I didn't suggest everyone has equal rights over a package. Just that
proven packagers should not be expected to guess each maintainers
personal preferences for how they need to be contacted before a
change.

> - Using rpmautospec is documented Fedora procedure.
> - Not using rpmautospec is documented Fedora procedure.

> I"m "admin" (co-maintainer) of packages which do not follow my
> preference in this regard, and *of course* I do not simply change the
> package to follow it. Proven packagers should not do this either.
>
> I"m not saying that you suggested PPs change rpmautospec or someone did,
> and I'm not involved in the current "case" in any way.
> This just shows that "anybody by their preference" cannot work and never
> will.

Some parts of the guidelines are just "bikeshed colouring" within
scope of the package, with the choice not significantly impacting
other parts of the distro, or impacting workflow processes. That's
totally ok, and rpmautospec is something I would (currently)  put
in that category. There's no scenario I forsee in which a proven
packager would have a blocking problem that requires changing
the rpmautospec choice.

Other parts of the guidelines affect things outside a package and
or affect general processes. Those are areas where I think Fedora
shoudl always aim to be explicit about what's expected.

How a proven packager should contact maintainers is something in
the latter bucket, and IMHO should be explicit about the recommended
approach, and not list countless different possible communications
ideas to suit everyone's personal preference.

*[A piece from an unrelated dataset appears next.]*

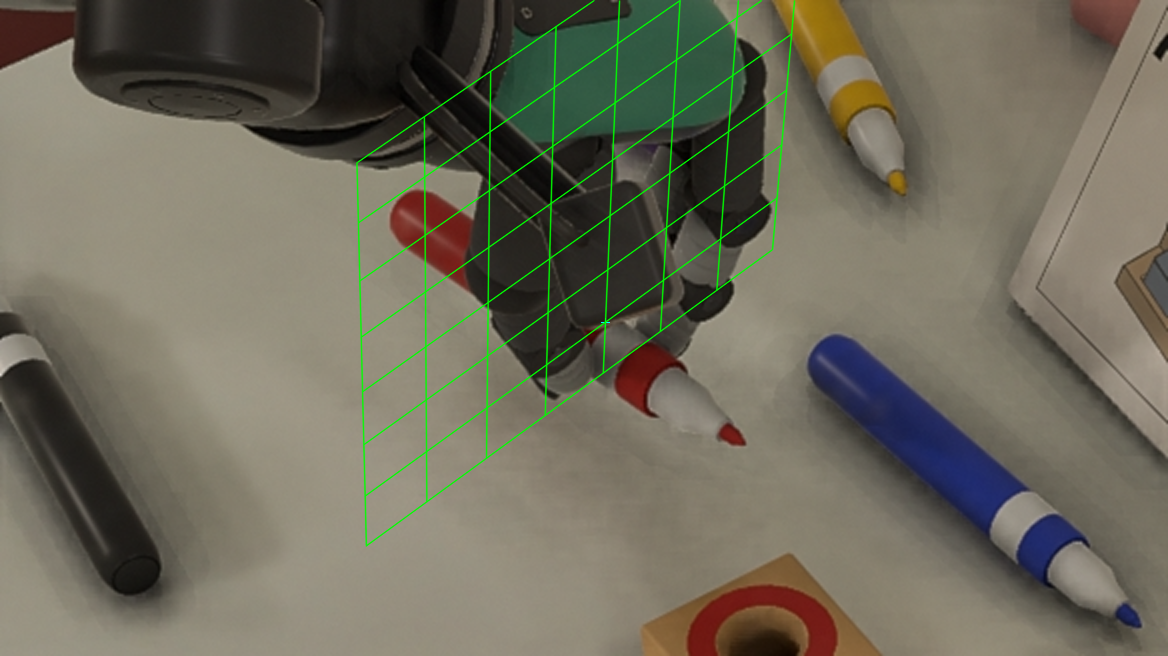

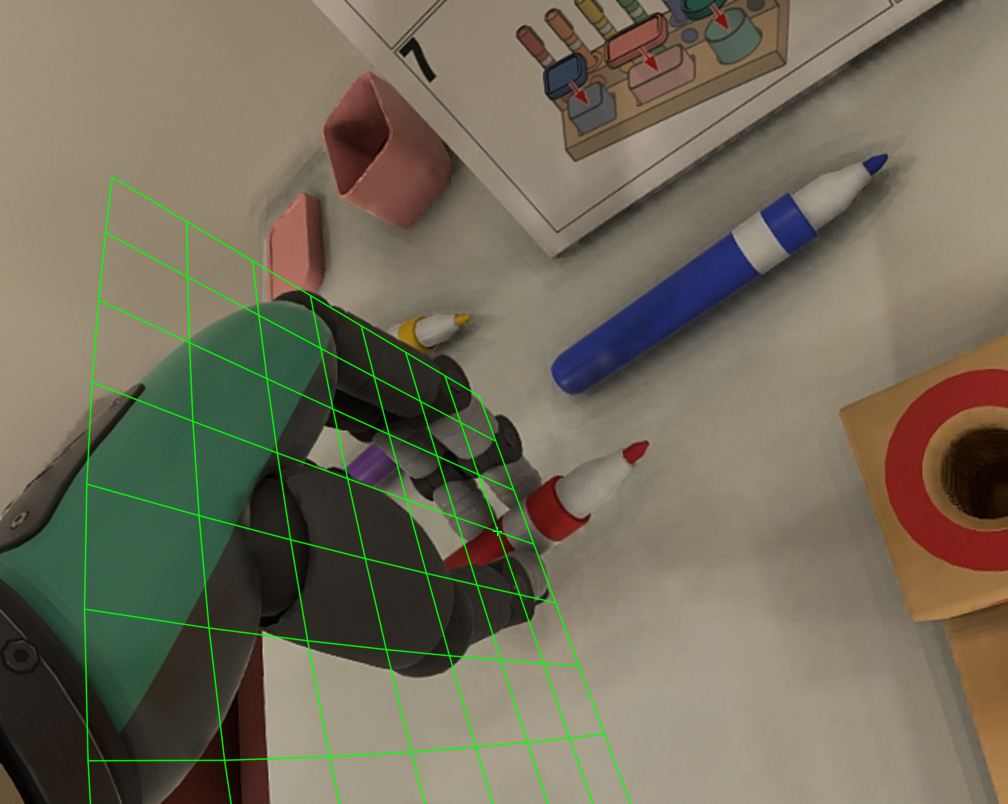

> > I myself have a preference that we put changes to libvirt spec upstream
> > first, but ultimately Fedora trumps that preference. So if a PP comes
> > along and merges a change downstream only, its my job to reconcile that
> > upstream. That's ok. My preference simplifies my life 95% of the time,
> > and lets PP still do their job downstream when important.
> > 
> > Looking at our guidance
> > 
> >   https://docs.fedoraproject.org/en-US/fesco/Provenpackager_policy/
> > 
> > It is very non-specific
> > 
> >   "Prior to making changes, provenpackagers should try to communicate
> >    with owners of a package in bugzilla, dist-git pull requests, IRC,
> >    matrix, or email."
> > 
> > This is sooo vague & open to interpretation I can easily see how differences
> > of opinion can arise from this. If you send an email, how long do you have
> > to wait for a response ? If you don't get an email response do you have to
> > open a bugzilla too, or is lack of email response enough to allow you to go
> > ahead ? If 1 communication attempt is not sufficient, is two different
> > attempts sufficient, or do they have to try all 5 methods of communication
> > listed ? Combine that with "personal preferences" and it is surprising there
> > are not more conflicts seen.
> 
> If you go by "should vs must" then no communication at all is fine, too.

I don't think 'no communication' is fine. Just that we should document
the preferred approach, and that maintainers should be OK with the
preferred approach being used, even if they would prefer other comms
approaches ordinarily.

> Again, I'm not involved in the current case nor referring to it. But
> when I got mad at PPs in the past it was when "communication" consisted
> of a mere push straight to the main branch; at times with suboptimal
> commit messages; sometimes even pushing FTBFS commits.

While there can be reasons to push directly to git, I think it should be
considered very exceptional. Again I think this would be helped if the
guidelines explicitly said that opening a PR is the strongly favoured
default approach.

Personally, I would aim to mandate PR is used exclusively for everything
done in Fedora. Even if that PR gets immediately almost approved & merged
by the same person, it at least enables automated CI to catch clearly
FTBFS problems. This would need very good automation to make it scale
in the scenarios where large distro wide changes are needed. So today I'd
be fine with just saying PRs are simply the default strongly preferred
option. It'd be better than the vague language used today about how
PP should communicate with maintainers.